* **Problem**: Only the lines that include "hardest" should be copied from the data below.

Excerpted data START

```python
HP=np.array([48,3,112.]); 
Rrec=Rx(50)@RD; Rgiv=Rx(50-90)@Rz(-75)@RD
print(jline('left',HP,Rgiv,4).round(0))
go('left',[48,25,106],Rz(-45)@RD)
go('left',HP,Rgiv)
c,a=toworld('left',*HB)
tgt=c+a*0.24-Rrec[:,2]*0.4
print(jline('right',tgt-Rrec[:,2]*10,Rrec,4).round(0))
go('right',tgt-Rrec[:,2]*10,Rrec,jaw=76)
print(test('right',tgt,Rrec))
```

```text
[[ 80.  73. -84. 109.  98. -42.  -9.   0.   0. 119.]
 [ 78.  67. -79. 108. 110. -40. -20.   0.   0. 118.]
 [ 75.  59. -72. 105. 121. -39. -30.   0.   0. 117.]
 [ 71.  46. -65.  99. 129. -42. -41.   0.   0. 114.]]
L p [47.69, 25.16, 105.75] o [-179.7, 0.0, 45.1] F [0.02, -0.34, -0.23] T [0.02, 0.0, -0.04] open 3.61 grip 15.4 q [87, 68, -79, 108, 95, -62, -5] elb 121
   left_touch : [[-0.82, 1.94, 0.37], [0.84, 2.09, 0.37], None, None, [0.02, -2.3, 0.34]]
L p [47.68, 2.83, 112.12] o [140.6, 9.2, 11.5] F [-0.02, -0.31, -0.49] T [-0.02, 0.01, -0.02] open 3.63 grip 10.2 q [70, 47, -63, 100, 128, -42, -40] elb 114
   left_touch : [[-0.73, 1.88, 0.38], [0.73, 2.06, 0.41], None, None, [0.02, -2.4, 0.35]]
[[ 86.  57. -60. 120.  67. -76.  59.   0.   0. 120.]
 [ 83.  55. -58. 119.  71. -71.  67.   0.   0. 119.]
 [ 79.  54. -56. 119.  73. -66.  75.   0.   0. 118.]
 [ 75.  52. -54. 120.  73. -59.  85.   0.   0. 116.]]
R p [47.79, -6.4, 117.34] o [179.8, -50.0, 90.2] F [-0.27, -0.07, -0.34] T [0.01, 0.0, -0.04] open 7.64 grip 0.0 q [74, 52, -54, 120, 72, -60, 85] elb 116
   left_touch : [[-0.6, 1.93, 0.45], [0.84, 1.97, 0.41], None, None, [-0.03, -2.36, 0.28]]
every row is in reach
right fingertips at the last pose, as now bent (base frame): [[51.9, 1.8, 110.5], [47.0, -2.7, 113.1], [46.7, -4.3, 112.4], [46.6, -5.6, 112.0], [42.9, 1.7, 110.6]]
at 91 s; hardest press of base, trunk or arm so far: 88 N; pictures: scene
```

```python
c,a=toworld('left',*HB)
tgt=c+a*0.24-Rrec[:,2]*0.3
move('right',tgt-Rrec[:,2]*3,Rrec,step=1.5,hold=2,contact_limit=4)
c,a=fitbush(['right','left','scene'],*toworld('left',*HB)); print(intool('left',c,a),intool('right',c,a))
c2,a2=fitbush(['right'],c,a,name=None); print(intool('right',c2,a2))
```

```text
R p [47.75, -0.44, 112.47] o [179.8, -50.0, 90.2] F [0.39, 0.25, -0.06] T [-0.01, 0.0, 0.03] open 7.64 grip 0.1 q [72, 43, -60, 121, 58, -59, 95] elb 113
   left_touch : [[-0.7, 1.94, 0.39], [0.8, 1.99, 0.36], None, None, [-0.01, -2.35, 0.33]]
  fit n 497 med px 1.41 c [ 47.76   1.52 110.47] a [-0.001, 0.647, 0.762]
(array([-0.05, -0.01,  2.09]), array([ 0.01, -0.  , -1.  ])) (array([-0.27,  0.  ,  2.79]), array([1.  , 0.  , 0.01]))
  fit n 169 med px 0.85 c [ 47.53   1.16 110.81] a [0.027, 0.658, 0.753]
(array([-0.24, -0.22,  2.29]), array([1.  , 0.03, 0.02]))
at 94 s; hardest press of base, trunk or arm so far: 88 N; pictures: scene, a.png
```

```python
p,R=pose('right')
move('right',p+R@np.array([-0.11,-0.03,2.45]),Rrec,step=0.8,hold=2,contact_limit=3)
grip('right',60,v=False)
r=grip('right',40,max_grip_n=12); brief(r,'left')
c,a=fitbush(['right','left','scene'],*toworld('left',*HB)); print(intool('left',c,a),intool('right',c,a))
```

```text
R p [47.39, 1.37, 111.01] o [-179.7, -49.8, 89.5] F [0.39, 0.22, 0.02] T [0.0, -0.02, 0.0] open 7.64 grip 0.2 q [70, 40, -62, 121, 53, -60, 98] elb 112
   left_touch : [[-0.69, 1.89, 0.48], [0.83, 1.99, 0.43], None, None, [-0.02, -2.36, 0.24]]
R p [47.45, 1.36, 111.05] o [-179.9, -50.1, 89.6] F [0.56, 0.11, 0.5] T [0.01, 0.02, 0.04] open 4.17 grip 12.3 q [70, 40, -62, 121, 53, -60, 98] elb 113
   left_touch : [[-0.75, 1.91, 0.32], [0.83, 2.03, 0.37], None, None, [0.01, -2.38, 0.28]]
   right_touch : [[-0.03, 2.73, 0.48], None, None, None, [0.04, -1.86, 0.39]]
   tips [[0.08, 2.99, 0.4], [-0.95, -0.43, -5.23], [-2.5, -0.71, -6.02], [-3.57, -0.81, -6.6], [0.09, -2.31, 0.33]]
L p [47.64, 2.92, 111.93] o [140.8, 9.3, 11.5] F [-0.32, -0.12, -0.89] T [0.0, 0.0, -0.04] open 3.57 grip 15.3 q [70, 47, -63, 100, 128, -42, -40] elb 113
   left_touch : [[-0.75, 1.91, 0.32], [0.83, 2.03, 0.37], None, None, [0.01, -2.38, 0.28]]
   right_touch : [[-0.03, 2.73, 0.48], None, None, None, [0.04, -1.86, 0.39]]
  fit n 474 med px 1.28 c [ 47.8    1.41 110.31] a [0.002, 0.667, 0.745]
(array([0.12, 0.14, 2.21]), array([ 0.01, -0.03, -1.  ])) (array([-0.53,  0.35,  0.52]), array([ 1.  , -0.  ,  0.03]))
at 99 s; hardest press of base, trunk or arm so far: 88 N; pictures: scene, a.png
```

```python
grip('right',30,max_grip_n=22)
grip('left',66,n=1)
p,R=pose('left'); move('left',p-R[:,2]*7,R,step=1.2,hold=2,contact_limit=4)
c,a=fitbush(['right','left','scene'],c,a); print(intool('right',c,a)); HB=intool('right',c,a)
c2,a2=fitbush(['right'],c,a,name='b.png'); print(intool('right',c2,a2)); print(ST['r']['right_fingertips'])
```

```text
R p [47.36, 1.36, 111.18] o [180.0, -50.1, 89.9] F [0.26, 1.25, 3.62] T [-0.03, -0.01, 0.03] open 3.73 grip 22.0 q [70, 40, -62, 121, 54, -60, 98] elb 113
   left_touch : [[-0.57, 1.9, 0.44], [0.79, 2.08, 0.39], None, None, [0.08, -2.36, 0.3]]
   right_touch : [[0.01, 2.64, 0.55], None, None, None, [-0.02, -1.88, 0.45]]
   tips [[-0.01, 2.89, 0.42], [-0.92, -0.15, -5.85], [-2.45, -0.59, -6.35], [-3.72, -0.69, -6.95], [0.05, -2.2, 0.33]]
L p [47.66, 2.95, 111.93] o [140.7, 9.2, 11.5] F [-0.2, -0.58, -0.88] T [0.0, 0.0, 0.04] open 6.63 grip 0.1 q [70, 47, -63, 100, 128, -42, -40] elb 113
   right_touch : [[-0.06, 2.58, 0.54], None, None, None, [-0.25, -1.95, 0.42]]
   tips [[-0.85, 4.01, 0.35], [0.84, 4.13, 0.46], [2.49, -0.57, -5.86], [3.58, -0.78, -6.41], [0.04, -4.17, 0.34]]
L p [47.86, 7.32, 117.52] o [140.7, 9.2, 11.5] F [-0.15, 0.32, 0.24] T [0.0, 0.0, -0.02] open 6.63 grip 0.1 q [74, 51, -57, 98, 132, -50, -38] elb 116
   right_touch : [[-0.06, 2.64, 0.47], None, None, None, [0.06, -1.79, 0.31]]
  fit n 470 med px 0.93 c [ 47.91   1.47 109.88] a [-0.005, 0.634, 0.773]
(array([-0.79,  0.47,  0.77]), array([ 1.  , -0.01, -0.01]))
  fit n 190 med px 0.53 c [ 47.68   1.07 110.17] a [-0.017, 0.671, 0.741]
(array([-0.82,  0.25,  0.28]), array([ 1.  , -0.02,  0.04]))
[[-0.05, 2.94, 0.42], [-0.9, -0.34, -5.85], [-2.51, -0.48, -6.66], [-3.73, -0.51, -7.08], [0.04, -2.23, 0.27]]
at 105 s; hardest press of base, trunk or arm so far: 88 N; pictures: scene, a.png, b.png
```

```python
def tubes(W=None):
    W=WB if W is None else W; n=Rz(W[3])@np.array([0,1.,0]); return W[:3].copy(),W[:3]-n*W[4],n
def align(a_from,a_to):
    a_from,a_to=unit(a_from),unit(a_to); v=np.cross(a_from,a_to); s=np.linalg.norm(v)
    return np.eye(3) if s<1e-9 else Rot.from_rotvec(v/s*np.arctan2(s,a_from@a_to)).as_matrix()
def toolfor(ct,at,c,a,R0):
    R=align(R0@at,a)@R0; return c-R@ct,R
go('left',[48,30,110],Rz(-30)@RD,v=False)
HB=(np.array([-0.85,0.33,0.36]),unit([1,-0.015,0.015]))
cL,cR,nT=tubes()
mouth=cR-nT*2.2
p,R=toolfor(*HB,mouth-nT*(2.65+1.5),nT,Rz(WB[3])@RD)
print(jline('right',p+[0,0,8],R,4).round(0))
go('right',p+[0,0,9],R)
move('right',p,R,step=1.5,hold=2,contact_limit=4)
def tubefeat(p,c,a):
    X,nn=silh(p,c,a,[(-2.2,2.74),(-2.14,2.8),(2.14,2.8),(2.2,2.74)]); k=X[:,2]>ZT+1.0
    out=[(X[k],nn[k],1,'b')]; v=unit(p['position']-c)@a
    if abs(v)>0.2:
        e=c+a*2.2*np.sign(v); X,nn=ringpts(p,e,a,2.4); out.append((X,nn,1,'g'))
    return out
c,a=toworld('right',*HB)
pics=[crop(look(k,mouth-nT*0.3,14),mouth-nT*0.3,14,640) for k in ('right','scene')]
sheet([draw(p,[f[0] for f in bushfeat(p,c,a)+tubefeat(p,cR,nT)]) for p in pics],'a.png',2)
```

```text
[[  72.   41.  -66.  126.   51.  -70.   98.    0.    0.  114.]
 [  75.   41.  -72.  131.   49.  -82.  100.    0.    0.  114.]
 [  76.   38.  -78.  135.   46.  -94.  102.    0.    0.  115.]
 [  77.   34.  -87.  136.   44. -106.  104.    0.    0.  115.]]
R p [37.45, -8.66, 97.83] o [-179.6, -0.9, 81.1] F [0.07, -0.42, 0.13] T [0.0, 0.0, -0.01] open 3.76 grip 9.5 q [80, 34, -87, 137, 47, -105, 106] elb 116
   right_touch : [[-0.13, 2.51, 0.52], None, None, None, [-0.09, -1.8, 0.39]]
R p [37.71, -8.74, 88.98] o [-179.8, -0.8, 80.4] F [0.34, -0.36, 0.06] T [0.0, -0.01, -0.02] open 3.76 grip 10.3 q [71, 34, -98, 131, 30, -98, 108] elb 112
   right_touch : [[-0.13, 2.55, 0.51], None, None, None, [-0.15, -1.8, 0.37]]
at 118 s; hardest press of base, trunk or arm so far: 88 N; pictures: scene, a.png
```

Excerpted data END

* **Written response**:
at 91 s; hardest press of base, trunk or arm so far: 88 N; pictures: scene
at 94 s; hardest press of base, trunk or arm so far: 88 N; pictures: scene, a.png
at 99 s; hardest press of base, trunk or arm so far: 88 N; pictures: scene, a.png
at 105 s; hardest press of base, trunk or arm so far: 88 N; pictures: scene, a.png, b.png
at 118 s; hardest press of base, trunk or arm so far: 88 N; pictures: scene, a.png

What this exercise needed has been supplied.